Cécile Kohler and Jacques Paris have undergone inhuman detention in Iran since their arbitrary arrest in 2022. Their relatives denounce “destructive” conditions and growing despair.
For the past three years, two French citizens have grown in Iranian jails, victims of expeditious justice and prison conditions qualified as torture. Cécile Kohler, 40 -year -old teacher, and her companion Jacques Paris, septuagenarian, were arrested in May 2022 at the end of a tourist stay. Since then, they have been locked in the infamous section 209 of Evin prison, reserved for political prisoners.
The Iranian authorities accuse them of espionage, an allegation categorically rejected by France, which considers them as state hostages. Their detention, marked by confessions extorted under constraint and broadcast on national television, is similar to diplomatic blackmail. Their families describe unbearable living conditions: permanent light, prolonged isolation, rare outings and sporadic communications under surveillance.
-Cécile’s sister, Noémie Kohler, testifies to their growing despair. “They lose hope, exhausted by this endless expectation,” she says, evoking the repeated promises of an imminent verdict that never comes. Despite the sporadic releases of other European nationals in recent years, the couple remains prisoner, becoming the longest French detained in Iran.
France has announced its intention to seize international justice to denounce these blatant human rights violations.

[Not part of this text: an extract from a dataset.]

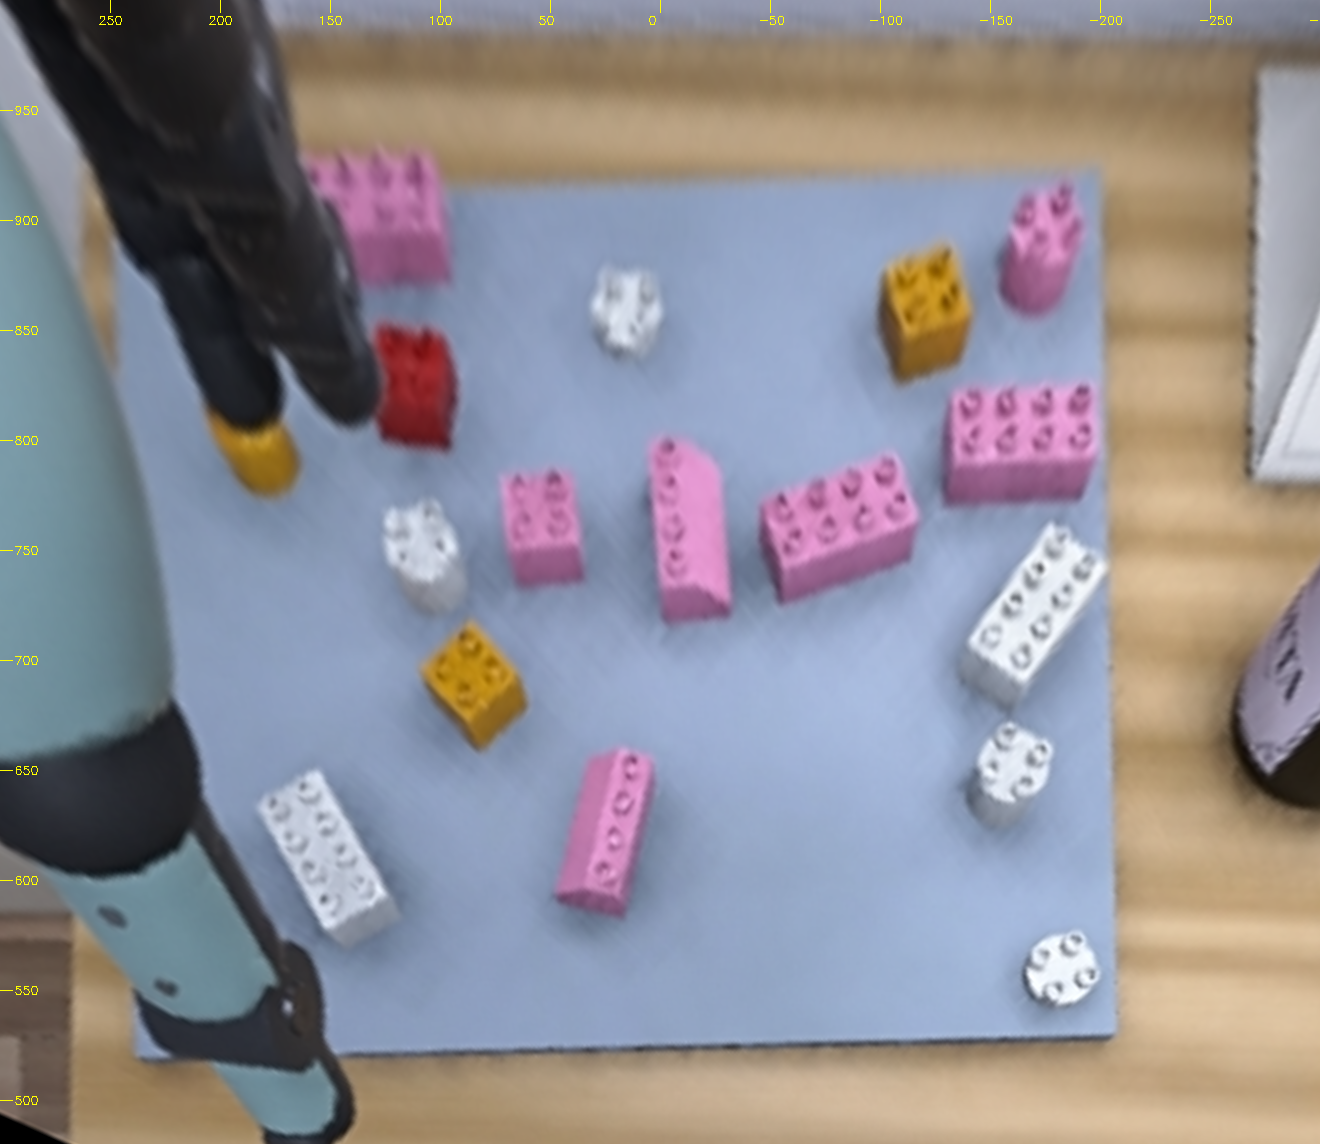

A symbolic decision, but which will not change their immediate fate. Relations between Paris and Tehran, already execrable, have further degraded with tensions around Iranian nuclear power and crossed arrests.
In the absence of diplomatic progress, families rely on citizen mobilization to maintain pressure. “We have to make noise, it is our only weapon,” insists Noémie Kohler, in contact with former prisoners like Benjamin Brière. Precious solidarity, but which is not enough to appease the anxiety of seeing their loved ones sink a little more every day in the forgetting of Iranian prisons.